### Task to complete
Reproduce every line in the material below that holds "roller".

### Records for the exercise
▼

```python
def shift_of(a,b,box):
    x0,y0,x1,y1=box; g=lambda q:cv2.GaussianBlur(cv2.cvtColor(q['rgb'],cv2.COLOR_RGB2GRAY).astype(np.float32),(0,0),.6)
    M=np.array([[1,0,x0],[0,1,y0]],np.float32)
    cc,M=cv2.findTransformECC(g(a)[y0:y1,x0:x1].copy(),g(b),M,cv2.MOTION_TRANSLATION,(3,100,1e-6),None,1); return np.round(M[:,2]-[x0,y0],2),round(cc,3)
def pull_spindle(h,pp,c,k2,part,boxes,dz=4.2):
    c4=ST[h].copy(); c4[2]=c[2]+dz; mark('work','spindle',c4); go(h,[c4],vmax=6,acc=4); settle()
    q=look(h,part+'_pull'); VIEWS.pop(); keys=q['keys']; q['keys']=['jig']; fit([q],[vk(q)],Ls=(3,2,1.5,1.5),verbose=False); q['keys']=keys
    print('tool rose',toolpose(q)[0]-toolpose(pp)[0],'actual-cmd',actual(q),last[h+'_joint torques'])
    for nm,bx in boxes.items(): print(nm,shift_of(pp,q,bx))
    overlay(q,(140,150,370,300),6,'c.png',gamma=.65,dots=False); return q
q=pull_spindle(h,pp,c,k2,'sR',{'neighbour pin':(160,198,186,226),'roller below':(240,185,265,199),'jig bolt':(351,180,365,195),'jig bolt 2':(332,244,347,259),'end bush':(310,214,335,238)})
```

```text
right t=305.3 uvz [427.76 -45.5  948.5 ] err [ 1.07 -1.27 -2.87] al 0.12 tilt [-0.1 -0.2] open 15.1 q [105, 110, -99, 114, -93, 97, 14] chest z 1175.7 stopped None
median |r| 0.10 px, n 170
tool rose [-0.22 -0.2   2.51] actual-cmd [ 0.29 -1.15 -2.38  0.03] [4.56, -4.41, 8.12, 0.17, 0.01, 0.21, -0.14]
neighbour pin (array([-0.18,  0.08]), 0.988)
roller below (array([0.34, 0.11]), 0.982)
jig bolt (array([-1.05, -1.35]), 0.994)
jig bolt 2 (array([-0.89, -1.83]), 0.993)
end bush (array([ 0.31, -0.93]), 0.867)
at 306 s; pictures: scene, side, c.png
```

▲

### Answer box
q=pull_spindle(h,pp,c,k2,'sR',{'neighbour pin':(160,198,186,226),'roller below':(240,185,265,199),'jig bolt':(351,180,365,195),'jig bolt 2':(332,244,347,259),'end bush':(310,214,335,238)})
roller below (array([0.34, 0.11]), 0.982)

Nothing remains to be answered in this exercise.